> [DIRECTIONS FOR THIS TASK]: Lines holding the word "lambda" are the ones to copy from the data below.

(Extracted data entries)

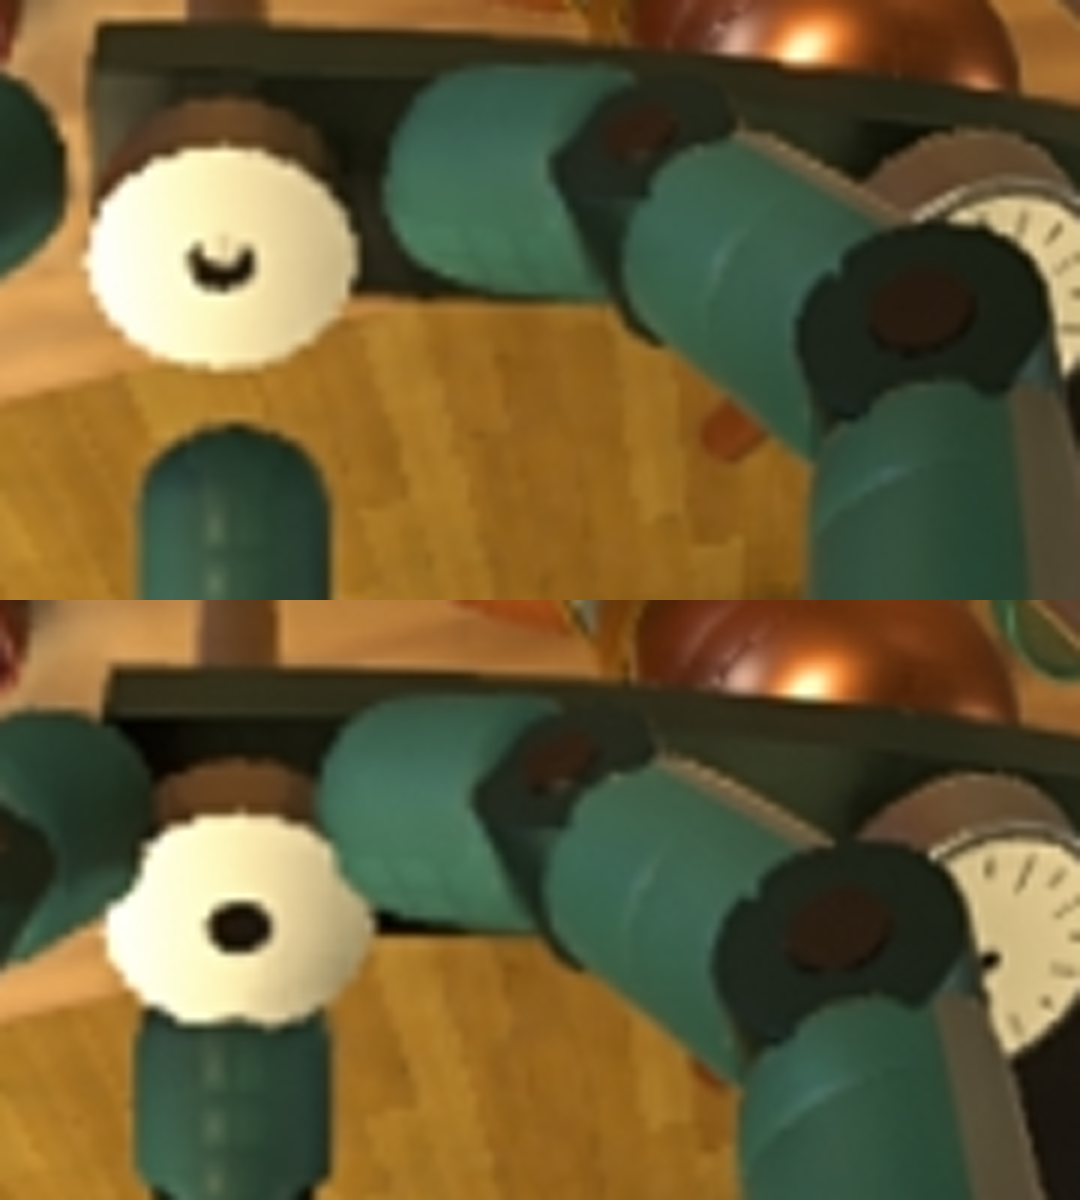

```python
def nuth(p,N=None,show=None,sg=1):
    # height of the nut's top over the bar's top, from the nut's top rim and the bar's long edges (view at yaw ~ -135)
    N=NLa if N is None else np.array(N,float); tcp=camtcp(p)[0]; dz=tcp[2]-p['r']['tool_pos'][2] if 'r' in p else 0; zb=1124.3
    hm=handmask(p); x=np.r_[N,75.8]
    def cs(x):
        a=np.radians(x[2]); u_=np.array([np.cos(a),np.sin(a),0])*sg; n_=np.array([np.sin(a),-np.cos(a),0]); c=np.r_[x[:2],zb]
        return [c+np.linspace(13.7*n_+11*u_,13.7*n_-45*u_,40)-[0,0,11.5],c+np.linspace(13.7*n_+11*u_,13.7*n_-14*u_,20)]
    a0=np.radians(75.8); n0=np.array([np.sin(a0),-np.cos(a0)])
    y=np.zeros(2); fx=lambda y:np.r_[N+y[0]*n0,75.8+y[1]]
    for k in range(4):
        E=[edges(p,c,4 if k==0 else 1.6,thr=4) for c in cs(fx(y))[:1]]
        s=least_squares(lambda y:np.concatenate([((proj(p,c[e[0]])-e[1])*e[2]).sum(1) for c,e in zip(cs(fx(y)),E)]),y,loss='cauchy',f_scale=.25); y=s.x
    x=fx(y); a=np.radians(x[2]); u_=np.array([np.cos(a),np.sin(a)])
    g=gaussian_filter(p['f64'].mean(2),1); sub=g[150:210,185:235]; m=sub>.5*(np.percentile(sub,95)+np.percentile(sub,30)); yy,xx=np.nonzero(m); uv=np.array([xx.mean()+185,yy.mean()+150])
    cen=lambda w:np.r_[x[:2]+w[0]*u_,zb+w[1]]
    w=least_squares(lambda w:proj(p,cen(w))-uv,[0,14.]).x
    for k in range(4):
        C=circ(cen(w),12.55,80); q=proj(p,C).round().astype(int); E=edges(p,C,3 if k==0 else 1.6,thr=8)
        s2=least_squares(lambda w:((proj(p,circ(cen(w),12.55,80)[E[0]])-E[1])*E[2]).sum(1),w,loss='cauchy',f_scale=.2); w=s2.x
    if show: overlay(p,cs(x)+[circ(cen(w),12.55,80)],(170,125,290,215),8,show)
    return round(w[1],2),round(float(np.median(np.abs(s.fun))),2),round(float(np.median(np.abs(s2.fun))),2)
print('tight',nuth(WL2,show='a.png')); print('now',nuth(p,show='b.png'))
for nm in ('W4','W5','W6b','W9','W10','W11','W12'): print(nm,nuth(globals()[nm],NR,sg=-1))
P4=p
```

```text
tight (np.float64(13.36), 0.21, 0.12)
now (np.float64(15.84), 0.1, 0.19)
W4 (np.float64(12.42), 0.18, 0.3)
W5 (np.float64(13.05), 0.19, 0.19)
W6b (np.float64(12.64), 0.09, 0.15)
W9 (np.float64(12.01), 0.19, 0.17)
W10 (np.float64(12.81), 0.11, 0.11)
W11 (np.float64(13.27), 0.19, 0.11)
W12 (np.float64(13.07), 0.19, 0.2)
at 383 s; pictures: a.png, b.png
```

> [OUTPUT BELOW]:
    y=np.zeros(2); fx=lambda y:np.r_[N+y[0]*n0,75.8+y[1]]
        s=least_squares(lambda y:np.concatenate([((proj(p,c[e[0]])-e[1])*e[2]).sum(1) for c,e in zip(cs(fx(y)),E)]),y,loss='cauchy',f_scale=.25); y=s.x
    cen=lambda w:np.r_[x[:2]+w[0]*u_,zb+w[1]]
    w=least_squares(lambda w:proj(p,cen(w))-uv,[0,14.]).x
        s2=least_squares(lambda w:((proj(p,circ(cen(w),12.55,80)[E[0]])-E[1])*E[2]).sum(1),w,loss='cauchy',f_scale=.2); w=s2.x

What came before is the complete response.